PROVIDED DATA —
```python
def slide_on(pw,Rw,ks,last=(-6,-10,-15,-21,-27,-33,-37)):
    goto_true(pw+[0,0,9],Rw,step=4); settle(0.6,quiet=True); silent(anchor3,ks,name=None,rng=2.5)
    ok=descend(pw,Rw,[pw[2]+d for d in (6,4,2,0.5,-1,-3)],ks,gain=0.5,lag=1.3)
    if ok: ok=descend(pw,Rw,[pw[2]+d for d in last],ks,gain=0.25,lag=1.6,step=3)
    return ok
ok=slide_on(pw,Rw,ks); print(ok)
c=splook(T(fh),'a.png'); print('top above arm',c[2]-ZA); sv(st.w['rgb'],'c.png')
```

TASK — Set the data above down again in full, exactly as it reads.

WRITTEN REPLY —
```python
def slide_on(pw,Rw,ks,last=(-6,-10,-15,-21,-27,-33,-37)):
    goto_true(pw+[0,0,9],Rw,step=4); settle(0.6,quiet=True); silent(anchor3,ks,name=None,rng=2.5)
    ok=descend(pw,Rw,[pw[2]+d for d in (6,4,2,0.5,-1,-3)],ks,gain=0.5,lag=1.3)
    if ok: ok=descend(pw,Rw,[pw[2]+d for d in last],ks,gain=0.25,lag=1.6,step=3)
    return ok
ok=slide_on(pw,Rw,ks); print(ok)
c=splook(T(fh),'a.png'); print('top above arm',c[2]-ZA); sv(st.w['rgb'],'c.png')
```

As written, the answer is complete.